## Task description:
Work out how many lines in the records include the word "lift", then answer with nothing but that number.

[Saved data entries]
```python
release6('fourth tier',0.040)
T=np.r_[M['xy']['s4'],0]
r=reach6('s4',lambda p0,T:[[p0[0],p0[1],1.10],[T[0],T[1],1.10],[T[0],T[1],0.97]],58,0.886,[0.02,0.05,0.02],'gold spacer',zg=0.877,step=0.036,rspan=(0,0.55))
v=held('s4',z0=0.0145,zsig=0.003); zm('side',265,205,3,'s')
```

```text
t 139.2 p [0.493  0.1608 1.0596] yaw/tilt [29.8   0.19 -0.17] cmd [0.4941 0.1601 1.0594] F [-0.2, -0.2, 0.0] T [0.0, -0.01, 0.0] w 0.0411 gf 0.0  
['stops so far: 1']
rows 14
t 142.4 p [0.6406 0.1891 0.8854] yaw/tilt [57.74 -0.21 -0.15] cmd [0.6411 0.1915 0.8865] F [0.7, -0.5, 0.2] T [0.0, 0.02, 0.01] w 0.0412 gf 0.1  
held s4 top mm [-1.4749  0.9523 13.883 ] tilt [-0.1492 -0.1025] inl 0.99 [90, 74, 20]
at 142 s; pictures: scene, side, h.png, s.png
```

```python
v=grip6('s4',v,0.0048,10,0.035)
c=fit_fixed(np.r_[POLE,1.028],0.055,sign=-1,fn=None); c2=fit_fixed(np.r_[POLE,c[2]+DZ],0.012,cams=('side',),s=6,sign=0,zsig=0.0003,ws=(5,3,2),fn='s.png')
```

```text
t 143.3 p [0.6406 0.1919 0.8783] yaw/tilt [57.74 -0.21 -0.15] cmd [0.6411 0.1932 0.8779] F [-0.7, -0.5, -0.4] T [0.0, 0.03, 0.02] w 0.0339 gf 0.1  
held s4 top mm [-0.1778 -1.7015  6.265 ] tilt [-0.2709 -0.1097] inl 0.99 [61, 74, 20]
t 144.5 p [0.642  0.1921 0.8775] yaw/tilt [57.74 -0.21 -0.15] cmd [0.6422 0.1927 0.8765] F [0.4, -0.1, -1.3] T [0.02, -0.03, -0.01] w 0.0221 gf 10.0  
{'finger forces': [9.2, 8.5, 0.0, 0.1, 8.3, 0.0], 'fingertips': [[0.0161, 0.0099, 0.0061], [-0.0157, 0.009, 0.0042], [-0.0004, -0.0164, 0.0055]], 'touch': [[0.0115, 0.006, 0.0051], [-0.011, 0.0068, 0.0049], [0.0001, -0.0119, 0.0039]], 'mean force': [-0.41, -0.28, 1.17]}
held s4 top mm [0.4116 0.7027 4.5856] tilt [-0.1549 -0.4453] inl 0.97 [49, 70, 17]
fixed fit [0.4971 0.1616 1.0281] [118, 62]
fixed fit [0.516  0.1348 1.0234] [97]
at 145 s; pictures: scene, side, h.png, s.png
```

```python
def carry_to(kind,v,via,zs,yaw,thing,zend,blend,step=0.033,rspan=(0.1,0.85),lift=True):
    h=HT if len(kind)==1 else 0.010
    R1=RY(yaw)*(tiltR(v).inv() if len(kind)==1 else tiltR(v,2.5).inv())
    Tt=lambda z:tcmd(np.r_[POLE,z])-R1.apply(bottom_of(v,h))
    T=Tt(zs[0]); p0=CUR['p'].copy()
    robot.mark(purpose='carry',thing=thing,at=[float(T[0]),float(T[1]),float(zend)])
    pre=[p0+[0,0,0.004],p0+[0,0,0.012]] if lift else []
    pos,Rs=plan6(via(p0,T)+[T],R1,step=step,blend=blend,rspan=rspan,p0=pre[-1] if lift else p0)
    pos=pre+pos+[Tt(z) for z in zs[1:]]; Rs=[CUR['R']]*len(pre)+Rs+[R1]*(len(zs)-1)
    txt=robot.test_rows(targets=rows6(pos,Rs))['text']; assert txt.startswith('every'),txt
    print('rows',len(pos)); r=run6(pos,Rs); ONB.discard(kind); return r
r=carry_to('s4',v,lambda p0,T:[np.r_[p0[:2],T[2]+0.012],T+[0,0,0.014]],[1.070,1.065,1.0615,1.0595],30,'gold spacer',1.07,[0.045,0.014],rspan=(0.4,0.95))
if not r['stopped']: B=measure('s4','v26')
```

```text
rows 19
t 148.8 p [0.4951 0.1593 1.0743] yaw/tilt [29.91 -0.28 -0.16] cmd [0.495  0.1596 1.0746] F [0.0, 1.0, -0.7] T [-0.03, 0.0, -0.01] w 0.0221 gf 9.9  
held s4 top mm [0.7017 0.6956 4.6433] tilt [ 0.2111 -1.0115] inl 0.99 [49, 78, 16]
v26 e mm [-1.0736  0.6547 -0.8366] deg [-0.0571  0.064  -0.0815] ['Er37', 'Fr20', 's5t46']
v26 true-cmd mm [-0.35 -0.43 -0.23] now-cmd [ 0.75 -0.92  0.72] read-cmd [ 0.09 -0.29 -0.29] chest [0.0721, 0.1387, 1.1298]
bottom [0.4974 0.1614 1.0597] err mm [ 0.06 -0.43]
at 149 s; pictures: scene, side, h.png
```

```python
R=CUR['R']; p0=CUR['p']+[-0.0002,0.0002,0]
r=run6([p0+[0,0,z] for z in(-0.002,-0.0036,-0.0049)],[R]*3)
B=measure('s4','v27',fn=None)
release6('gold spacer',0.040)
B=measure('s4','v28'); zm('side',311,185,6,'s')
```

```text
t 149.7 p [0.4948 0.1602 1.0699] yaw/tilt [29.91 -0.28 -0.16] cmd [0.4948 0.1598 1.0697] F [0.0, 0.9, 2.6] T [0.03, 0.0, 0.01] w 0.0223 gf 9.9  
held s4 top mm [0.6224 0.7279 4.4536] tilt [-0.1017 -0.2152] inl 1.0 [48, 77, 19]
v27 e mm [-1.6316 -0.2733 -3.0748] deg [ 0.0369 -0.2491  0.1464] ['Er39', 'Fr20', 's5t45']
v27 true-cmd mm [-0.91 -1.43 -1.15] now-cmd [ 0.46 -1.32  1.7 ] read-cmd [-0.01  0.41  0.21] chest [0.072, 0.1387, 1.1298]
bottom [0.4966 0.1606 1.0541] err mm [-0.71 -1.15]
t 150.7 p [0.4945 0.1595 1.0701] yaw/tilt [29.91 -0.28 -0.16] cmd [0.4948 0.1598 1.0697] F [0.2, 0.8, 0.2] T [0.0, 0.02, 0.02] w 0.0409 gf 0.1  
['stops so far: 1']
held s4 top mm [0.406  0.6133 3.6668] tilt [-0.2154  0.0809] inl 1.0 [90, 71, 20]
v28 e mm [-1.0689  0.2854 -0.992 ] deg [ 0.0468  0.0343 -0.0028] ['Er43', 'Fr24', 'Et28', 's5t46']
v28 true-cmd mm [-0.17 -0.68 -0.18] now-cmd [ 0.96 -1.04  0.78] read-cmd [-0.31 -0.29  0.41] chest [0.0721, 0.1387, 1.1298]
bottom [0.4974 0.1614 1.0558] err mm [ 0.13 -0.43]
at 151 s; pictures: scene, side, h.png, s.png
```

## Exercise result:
3